Good news, but I’m still waiting for my 10-hour Silmarillion epic.
You can run but you can’t hide.
Damn. I thought work had already started on the film.
It has-this settlement keeps it from stopping.
<Im still waiting for my 10-hour Silmarillion epic.
I love Tolkein, but you’ll be waiting a long time for the Silmarillion! Maybe someone will do a quick 5-hour YouTube version. : )
10 hours would not do The Silmarillion justice...but I would save my final opinion until after I saw it...
Oh yah...
Don’t threaten me or I’m pulling out the “It’s a Small World After All” video!!!
< BEG >
;-)
Article says the Tolkien estate intervened directly to bock the film and filed for $150M against New Line for the previous ‘Rings movies.
This is interesting. Because I thought J.R.R. Tolkien had sold the rights for the films a long time ago and that any rights were held by Saul Zaentz.
I’m happy for the Tolkien’s, since I would like to see them receive something for all the attention their late father’s work has received. I hesitate to use the term “deserve” or “owed” since, if the rights were sold, they aren’t owed or deserve anythingit would just be nice to see them get something!
Christopher Tolkien has done a lot of work to keep his father’s writing alive by transcribing from his father’s tremendous library of notes and publishing the many volumes of the History of Middle-Earth. And he’s no young man. In his eighties, I think! I think he and the surviving Tokien’s have probably done alright by this work alone, but it would be something again if they can get in on some of the action of the films.
Would love to hear how the settlement, if anything, went for them. But I guess that’s sealed.
The road goes ever ever on.
Aintitcool.com says that the settlement was around $220 million divided (not evenly) between the Tolkien estate and Harper Collins.
To quote from ainitcools take on the settlement, “This was always going to be the end of this particular snag, it was more about finding that number that all parties could live with.”
Wow! I wouldn’t have guessed it would be that much! And in a world (heh, heh!) where Hollywood does everything it can to show that films _lose_ money, the trilogy itself must have made a staggering amount.
Do you still have the ring ping list?
At least one of these stories needs to be a Ring Ping!
The reason for the suit is that the Tolkien Estate claimed that New Line shorted them on the royalties for TLOTR, a very old Hollywood practice. Usually these suits are unsuccessful, but the clearance of rights to the Hobbit was vital to New Line.

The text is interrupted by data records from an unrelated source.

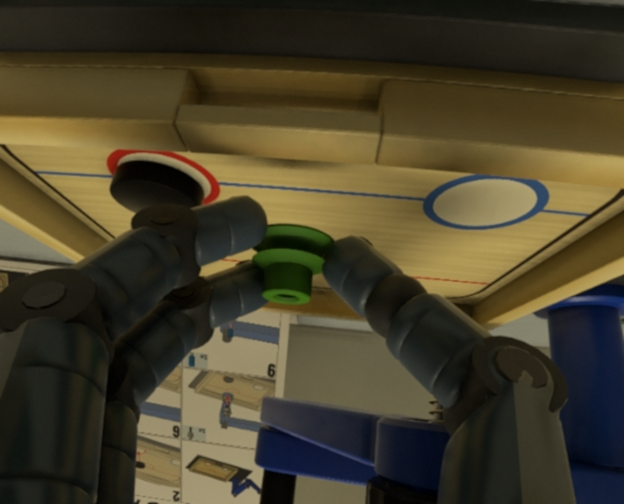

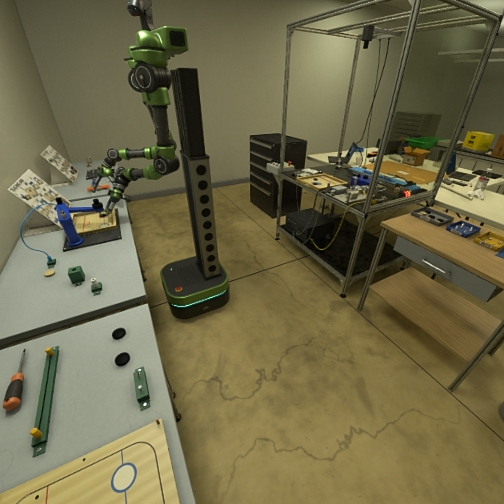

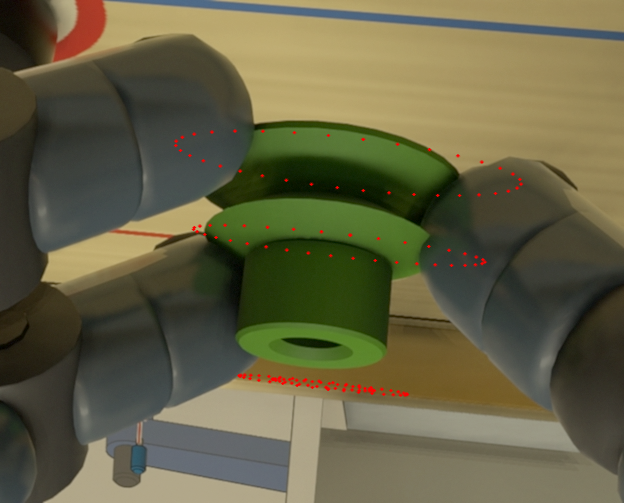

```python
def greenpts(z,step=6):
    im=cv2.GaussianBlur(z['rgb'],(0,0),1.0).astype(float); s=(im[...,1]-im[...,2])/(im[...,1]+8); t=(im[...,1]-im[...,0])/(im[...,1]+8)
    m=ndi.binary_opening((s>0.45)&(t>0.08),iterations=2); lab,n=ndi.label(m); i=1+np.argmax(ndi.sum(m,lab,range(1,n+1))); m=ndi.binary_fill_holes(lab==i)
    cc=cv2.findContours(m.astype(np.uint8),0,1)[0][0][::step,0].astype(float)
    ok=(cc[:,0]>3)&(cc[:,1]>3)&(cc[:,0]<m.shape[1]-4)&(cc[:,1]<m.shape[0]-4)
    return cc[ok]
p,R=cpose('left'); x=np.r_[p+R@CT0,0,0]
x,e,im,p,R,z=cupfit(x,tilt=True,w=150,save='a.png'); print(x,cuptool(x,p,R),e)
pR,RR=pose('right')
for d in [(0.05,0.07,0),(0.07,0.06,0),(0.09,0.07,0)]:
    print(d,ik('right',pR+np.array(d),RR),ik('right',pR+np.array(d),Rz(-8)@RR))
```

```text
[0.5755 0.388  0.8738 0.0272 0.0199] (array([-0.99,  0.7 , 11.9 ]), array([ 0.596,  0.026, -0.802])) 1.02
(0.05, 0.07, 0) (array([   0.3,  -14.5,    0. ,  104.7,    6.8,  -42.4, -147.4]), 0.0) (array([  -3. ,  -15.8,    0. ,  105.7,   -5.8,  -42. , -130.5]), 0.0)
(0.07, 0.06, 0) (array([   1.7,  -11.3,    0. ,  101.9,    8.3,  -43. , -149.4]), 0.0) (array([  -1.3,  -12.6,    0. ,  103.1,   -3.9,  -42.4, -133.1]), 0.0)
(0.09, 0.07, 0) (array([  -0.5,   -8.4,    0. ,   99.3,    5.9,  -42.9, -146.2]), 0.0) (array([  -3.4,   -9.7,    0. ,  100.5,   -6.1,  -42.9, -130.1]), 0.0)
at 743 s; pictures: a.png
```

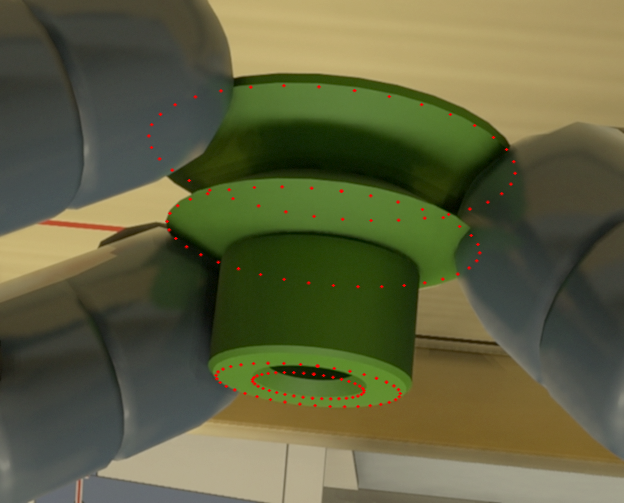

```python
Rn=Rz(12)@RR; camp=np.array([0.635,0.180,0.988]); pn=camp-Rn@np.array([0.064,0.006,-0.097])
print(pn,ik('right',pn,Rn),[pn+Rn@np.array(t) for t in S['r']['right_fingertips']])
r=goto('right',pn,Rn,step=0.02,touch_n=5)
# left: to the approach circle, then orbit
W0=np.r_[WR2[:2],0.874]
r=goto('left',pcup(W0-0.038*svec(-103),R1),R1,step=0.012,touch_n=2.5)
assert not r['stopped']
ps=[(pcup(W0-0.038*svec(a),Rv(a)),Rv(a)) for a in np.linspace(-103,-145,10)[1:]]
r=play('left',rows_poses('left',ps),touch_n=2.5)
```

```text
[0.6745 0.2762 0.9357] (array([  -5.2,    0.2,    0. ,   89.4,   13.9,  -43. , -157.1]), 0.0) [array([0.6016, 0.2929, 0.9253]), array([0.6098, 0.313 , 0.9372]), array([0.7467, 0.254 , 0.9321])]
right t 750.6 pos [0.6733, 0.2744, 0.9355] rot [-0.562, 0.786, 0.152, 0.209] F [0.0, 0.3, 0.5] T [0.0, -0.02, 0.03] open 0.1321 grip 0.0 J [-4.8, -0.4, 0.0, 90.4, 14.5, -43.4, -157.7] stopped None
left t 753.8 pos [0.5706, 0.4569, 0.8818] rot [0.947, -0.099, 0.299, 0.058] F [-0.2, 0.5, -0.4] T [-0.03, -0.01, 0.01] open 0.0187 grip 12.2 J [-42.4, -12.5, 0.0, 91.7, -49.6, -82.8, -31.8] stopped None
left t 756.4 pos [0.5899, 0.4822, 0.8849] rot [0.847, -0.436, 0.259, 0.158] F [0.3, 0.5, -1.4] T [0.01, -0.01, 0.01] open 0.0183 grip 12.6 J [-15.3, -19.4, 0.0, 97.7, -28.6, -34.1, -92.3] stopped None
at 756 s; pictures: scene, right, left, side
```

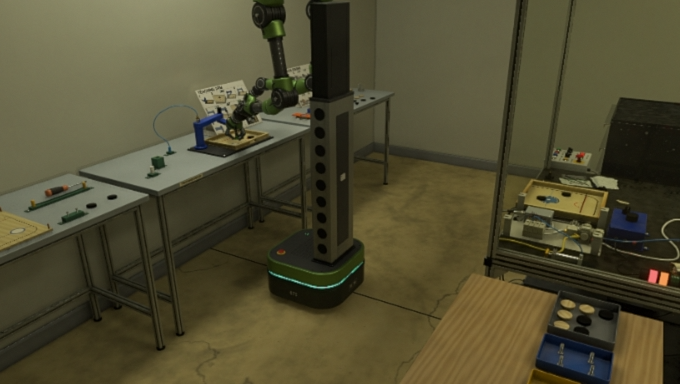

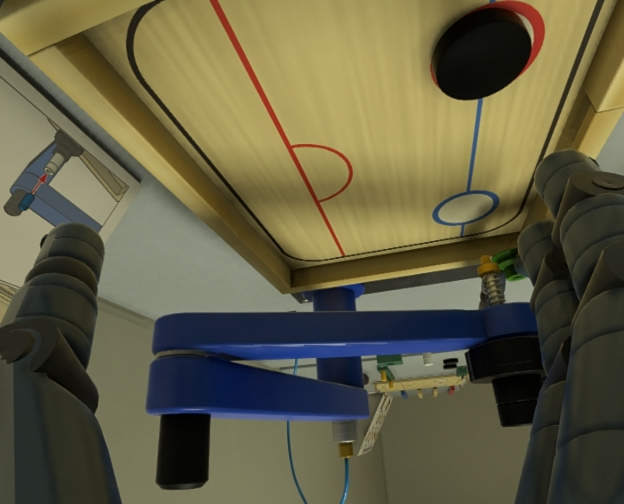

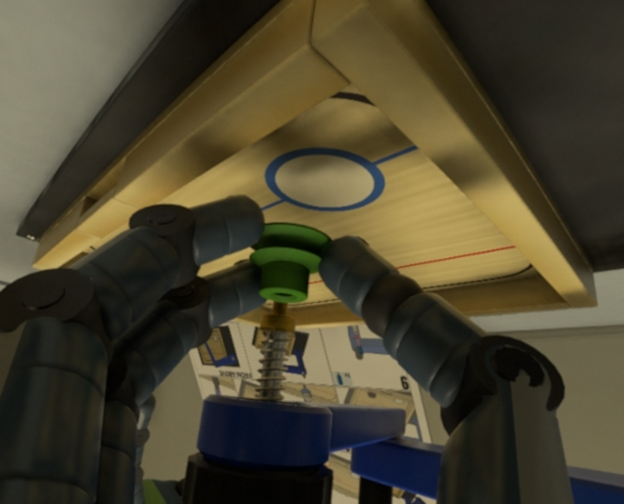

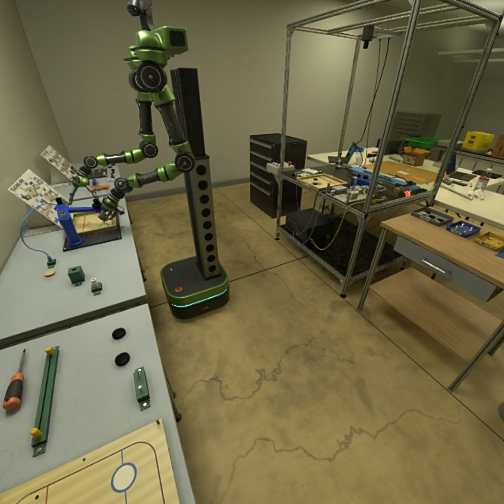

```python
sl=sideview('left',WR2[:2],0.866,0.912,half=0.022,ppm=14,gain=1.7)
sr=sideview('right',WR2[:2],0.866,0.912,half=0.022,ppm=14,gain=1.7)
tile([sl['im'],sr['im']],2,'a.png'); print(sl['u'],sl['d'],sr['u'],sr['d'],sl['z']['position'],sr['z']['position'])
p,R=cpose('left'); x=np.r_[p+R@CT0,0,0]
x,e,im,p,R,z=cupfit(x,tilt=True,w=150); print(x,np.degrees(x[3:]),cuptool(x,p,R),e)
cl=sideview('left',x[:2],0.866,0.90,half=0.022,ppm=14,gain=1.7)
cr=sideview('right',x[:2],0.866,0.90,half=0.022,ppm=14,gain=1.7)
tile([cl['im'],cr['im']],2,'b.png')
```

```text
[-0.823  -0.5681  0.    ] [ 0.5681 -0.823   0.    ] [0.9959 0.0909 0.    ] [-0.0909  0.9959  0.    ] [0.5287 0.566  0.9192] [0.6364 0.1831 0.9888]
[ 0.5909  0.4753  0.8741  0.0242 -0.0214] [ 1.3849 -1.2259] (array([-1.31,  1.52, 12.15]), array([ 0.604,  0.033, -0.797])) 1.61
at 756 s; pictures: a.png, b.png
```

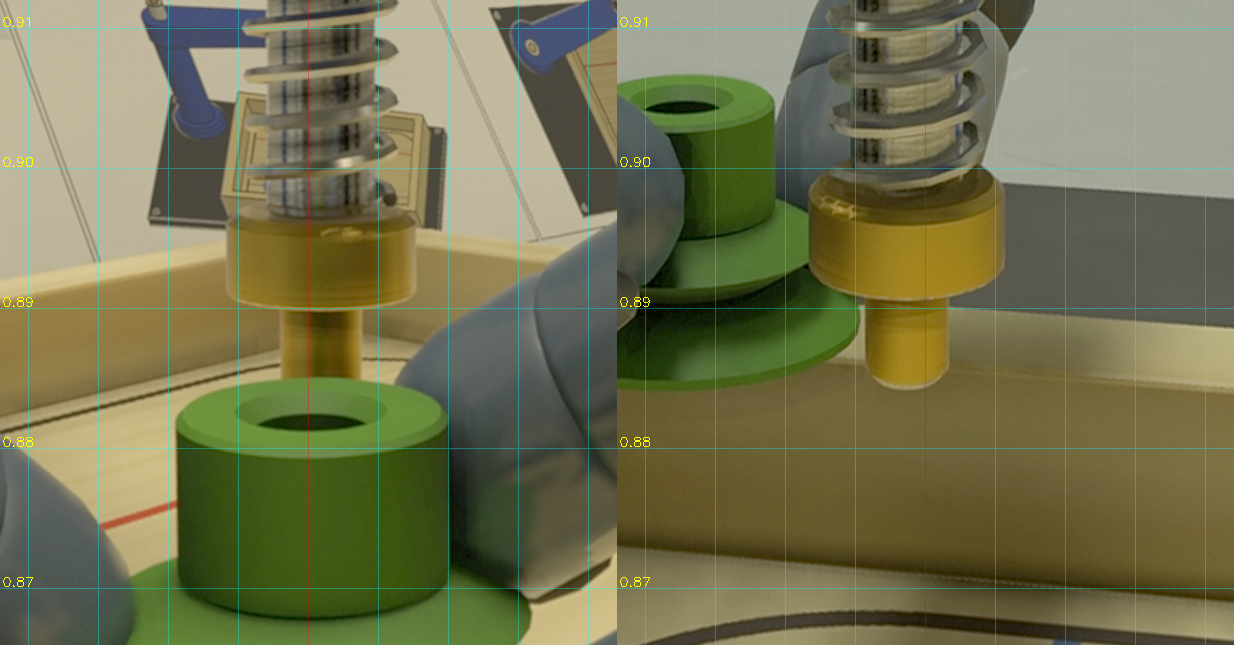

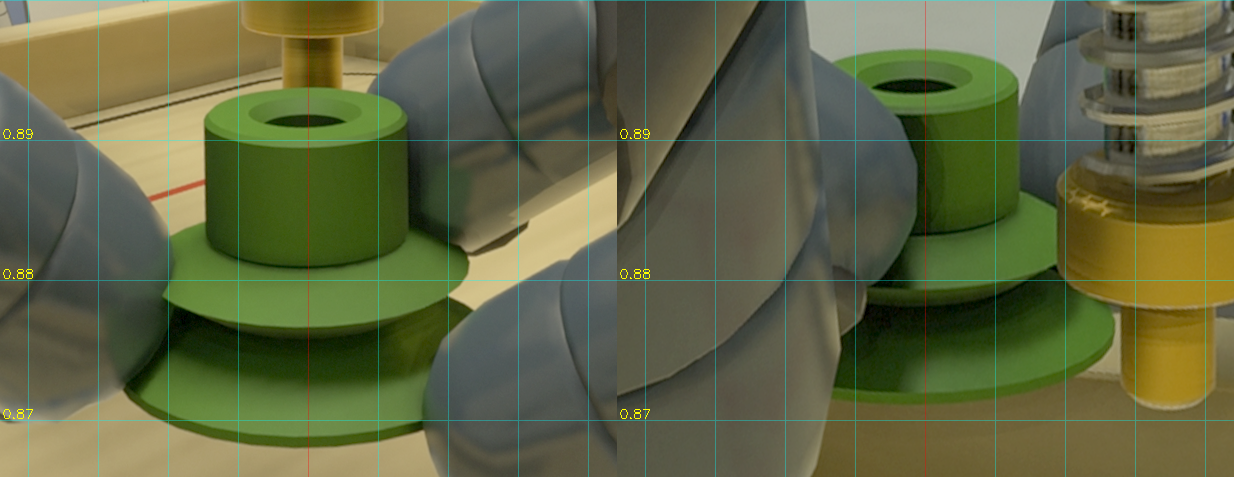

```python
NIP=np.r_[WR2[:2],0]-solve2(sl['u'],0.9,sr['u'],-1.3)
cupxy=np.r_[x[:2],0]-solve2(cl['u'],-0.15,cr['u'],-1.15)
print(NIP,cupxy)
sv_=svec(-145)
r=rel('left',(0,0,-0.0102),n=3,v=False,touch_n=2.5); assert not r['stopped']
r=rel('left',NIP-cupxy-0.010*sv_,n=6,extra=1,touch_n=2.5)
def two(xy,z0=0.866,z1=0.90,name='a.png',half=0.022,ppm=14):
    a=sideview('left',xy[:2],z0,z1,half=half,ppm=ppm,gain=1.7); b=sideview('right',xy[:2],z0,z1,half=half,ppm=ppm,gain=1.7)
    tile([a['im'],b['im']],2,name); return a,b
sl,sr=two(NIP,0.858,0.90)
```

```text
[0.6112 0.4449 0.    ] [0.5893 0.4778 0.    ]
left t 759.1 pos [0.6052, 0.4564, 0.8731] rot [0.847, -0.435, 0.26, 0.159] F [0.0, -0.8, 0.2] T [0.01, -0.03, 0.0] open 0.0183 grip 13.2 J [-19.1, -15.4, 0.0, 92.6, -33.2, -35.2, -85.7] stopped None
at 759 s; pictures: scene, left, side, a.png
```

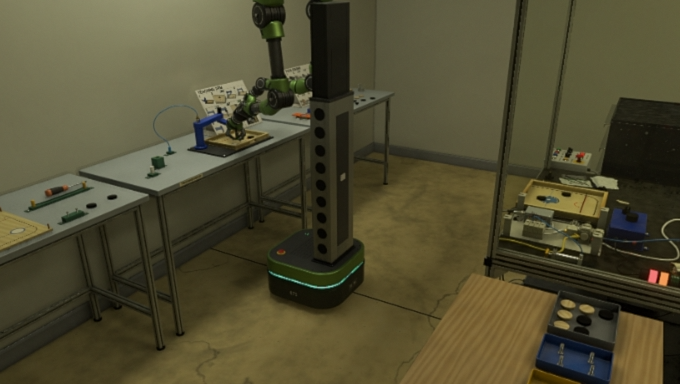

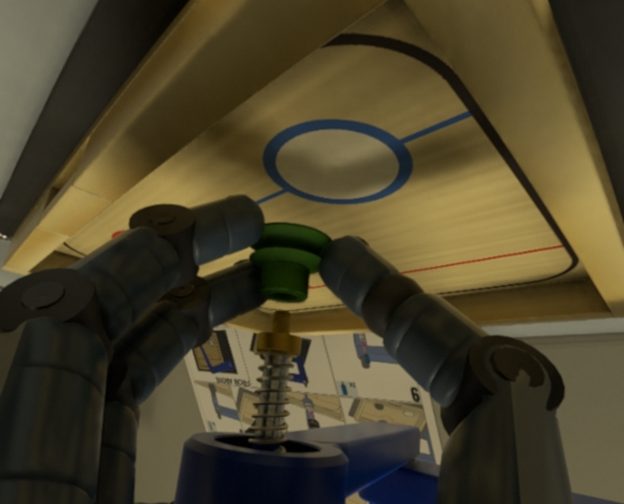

The current status of the film is that Jackson has completed the film ‘treatment’ and is working on the first draft of the shooting script. Sets, e.g. Hobbiton, are being refurbished, shooting locations are being picked out. Gandalf, Gollum, and Elrond will be performed by the same actors, other casting is not accomplished. A nasty rumor about Tom Cruise getting Bilbo has apparently been quashed. Filming will start early in 2010, midsummer in New Zealand.
What haz it got in itz pocketsez?
Do you know where was Saul Zaentz (Tolkien Enterprises) during the lawsuit? What his involvement or non-involvement may have been?
At findlaw-dot-com, there is a 22 page article about the Estate’s case against New Line. Going over the first page of the article, it appears that Tolkien sold the movie rights for a sum plus 7.5% of any “gross” revenues made from any films. The Estate basically charges New Line with withholding on the royalties owed to them.
That answers a couple question for me. New Line used “Hollywood accounting” to short the folks it owed money to. Even though the films made $6B. The Estate did some math and sued. And even though Saul Zaentz (Tolkien Enterprises) owns the rights to the films, New Line came in under his agreement made with Tolkien/his Estate to pay the him/theEstate revenues from any films.